I had asked Infrastructure Ontario to access the site to shoot a re-enactment of a congregation, and when I told them that it was going to be a site for thinking about Black memory and Black lives, they stopped communicating with me. A lot of my decision making went on around that. You’re trying to talk about the history of a particular site, and you literally have to jump the fence as a Black woman to tell the story of Black people. I eventually made the decision not to jump the fence to show the inability to have access. In order for you to speak about history, you have to become an activist.

There’s two different photo pieces that came out: one is a four part, and one is a single image. The four part is a woman who is standing in four different directions right in front of the lock of the boarding that prevented people from entering, and she does a ritual where she turns to the four directions. She’s standing on top of a Vèvè which is a Haitian voodoo symbol that represents the guardian of the crossroads. Behind her I drew a Congolese cosmogram which symbolizes life, death, after life and rebirth. There are crossroads all around her, and then she makes these crossroads with her body. She doesn’t look back to the viewer until she’s done – she came with a purpose, which is important for me in thinking about not responding to a white gaze.

There’s another image that was shot inside the Church of Holy Trinity, which is the oldest and only standing structure from the war in this area. We re-enacted a congregation with people in different positions in the community. They are all wearing Victorian mourning clothing, so as to disregard the spaces that forget Black bodies, and to think about spaces that are purely about remembering them. They are all facing the audience in a dead pan expression. It’s not an expression of sadness, it’s not an expression of happiness either. It’s an expression where you as an audience member have to implicate yourself because you have to decide how to feel in relation to them looking back to you.

Finally, the AGO asked me to do First Thursdays, and we re-enacted the re-enactment. We re-staged the Church of Holy Trinity image. I worked with 30 artists, community leaders, activists, my mother, my aunts, and we walked across the AGO atrium. From a DJ booth I called out the names of all of the Black residents who would have lived in the Ward at that time; the names were given to me by UofT researcher Daniel Panneton. It took 40 minutes for everyone to walk across the space, and at the center, they turned and remade the image that’s in the picture. At that point I started to call out the names of mainly men who had been shot by the police or had died violently in Toronto.

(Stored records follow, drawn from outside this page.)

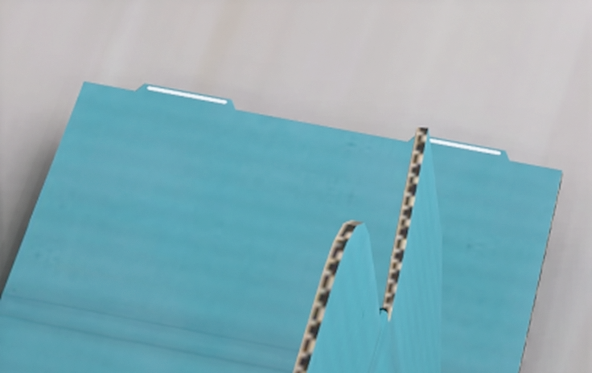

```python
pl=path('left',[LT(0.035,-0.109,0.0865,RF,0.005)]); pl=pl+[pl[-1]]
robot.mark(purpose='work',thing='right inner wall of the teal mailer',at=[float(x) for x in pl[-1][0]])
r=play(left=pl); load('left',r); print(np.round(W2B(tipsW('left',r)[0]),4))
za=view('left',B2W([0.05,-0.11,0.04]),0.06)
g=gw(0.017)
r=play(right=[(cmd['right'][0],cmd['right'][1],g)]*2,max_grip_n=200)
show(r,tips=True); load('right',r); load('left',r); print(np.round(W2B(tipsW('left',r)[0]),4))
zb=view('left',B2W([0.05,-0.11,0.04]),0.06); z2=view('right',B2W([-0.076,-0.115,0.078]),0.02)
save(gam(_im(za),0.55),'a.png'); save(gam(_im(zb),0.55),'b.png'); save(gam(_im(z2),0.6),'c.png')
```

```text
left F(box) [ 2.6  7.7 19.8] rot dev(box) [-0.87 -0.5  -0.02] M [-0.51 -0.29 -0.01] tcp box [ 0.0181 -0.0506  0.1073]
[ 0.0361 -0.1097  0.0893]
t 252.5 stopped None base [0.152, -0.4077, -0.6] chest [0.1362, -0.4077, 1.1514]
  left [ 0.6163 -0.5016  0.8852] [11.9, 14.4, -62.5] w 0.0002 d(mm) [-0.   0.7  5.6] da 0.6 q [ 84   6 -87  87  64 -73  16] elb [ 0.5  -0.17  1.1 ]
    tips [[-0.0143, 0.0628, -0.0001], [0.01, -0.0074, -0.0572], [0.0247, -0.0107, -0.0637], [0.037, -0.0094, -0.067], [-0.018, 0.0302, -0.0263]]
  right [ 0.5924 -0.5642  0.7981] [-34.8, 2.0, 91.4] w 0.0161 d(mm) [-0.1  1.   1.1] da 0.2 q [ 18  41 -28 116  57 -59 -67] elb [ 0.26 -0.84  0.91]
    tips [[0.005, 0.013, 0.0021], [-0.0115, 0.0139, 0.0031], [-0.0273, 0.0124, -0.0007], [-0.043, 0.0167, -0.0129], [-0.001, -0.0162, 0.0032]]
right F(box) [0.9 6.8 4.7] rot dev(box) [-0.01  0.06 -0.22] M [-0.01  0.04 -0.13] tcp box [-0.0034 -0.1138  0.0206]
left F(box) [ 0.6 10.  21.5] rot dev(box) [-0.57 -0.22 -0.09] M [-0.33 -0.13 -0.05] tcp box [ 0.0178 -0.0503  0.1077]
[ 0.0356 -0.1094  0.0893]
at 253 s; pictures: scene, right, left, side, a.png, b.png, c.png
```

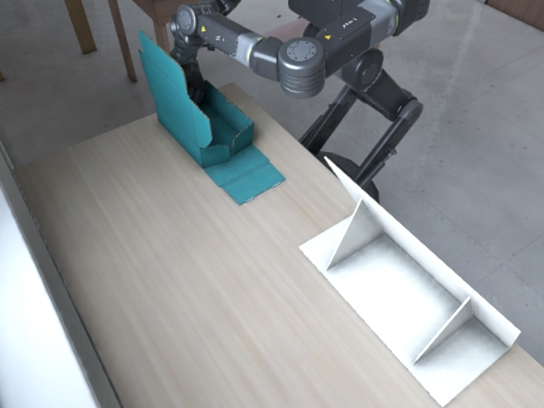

For a lot of performers, it was their first time in the AGO, and they told me that they never felt like they could take up space like this. It was such an emotional experience. For the audience members who were Black, or people of colour, I could feel a protection over them during the performance, and as soon as it ended, I felt the reclaiming of the space.

Is there anything else that you’d like to add?

I am increasingly moving back home as a caribbean woman artist and thinking about the ways the infrastructure, innovation, politics and festivals of the Caribbean influence my work. I have been experimenting more with sculpture and performance as integral parts of my work and want to see how these forms will continue impacting my photography.